Changes in liability law could promote access for recreation

May 24, 2013 at 11:04 PM

The State Journal-Register


After seven years of trying, a bill to protect landowners from liability if they allow public recreational access to their property has a chance to pass.

Prior to 2005, private landowners who allowed access for hunting, fishing, hiking, birding or other recreation were protected from liability claims if something went wrong.

Then a court case involving a sledding accident raised the question: Did the liability waiver apply when the landowner extended a private invitation to someone to use the property, or only if the land was considered to be open to the public?

The law was amended to exempt only hunting and recreational shooting from liability.

All other forms of outdoors recreation were not exempted, and the expense of insurance has forced many conservation organizations and private landowners to restrict access.

“It just kills us,” said Vern LaGesse, executive director of Friends of the Sangamon Valley in Springfield. “We can’t afford the liability insurance to open our sites to the public without the legislation change.”

The Friends is a stewardship organization and land trust that works with government agencies and private landowners, and also owns a handful of preserves, including the 70-acre Wolf Preserve in Menard County and Boyle Woods in Cass County.

“None of our properties are open to the public because of the liability,” LaGesse said. “They are only open by invitation or member events.”

Susan Donovan, director of government relations for The Nature Conservancy in Illinois, said a popular southern Illinois destination for rock climbers, Draper’s Bluff, was closed to public access because the property owners could not risk being liable for an accident.

She said conservation groups that are trying to show the public the benefits of habitat restoration are hamstrung when preserves are off-limits.

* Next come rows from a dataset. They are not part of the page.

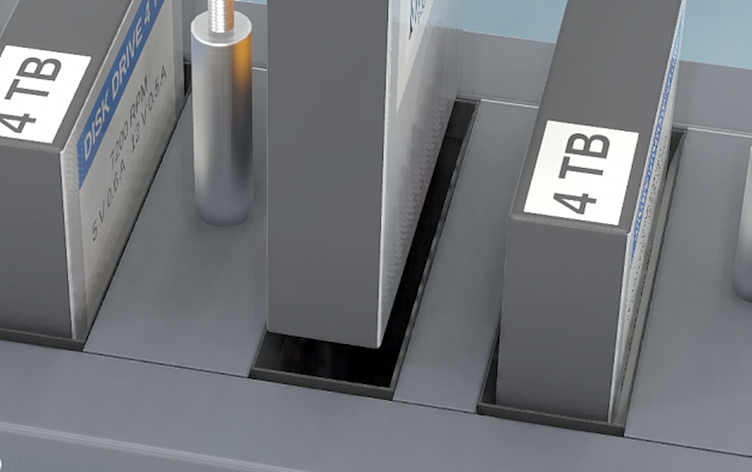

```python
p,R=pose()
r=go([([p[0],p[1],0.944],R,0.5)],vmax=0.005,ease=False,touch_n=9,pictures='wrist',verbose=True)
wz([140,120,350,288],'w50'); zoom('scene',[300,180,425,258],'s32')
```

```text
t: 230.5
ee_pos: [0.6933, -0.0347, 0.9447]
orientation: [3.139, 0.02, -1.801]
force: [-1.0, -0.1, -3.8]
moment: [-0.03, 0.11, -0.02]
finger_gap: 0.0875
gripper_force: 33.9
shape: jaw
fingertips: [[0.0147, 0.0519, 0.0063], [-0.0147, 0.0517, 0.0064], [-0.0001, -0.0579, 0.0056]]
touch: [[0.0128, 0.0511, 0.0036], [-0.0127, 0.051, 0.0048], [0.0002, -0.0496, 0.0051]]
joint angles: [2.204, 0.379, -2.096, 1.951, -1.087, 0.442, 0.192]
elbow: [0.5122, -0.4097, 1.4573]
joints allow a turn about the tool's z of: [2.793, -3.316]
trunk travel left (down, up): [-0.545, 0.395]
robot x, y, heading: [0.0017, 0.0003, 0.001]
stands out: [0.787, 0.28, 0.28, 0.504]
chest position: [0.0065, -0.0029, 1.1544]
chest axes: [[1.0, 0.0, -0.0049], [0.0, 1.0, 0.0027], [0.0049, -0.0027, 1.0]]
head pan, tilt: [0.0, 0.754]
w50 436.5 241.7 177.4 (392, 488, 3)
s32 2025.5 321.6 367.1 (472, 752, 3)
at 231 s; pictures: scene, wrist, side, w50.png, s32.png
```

The Nature Conservancy made the decision to develop visitor access for its Emiquon Preserve in Fulton County.

“We raised private dollars to build those facilities to encourage and engage the public in the conservation work we are doing,” Donovan said.

Despite all sides coming to an agreement, time is running out on the spring legislative session.

“Time is of the essence,” said Marc Miller, director of the Illinois Department of Natural Resources.

He said with only a few days left before the scheduled adjournment May 31, the number of bills to be heard will be limited.

“Getting it out of the House is imperative,” he said. “We have four days to get a concurrence vote.”

The bill, SB1042 House Amendment 1, has passed the Senate and is due to be heard in the House Judiciary Committee on Tuesday, Donovan said.

Conservation groups like The Nature Conservancy, Openlands and the Illinois Environmental Council, and the Illinois Trial Lawyers Association have worked with Sen. Don Harmon, D-Oak Park, and Rep. Ann Williams, D-Chicago, to craft the bill’s language.

The 2009 Conservation Congress, a meeting of constituent groups, identified recreational access as one of the top three issues facing DNR.

The others were funding and providing opportunities for youth.

“This has been a long discussion, but it is moving and it will alleviate some of the concerns that have kept landowners form opening up their lands,” Miller said. “This is a step in the right direction to restore those protections that were there for decades.”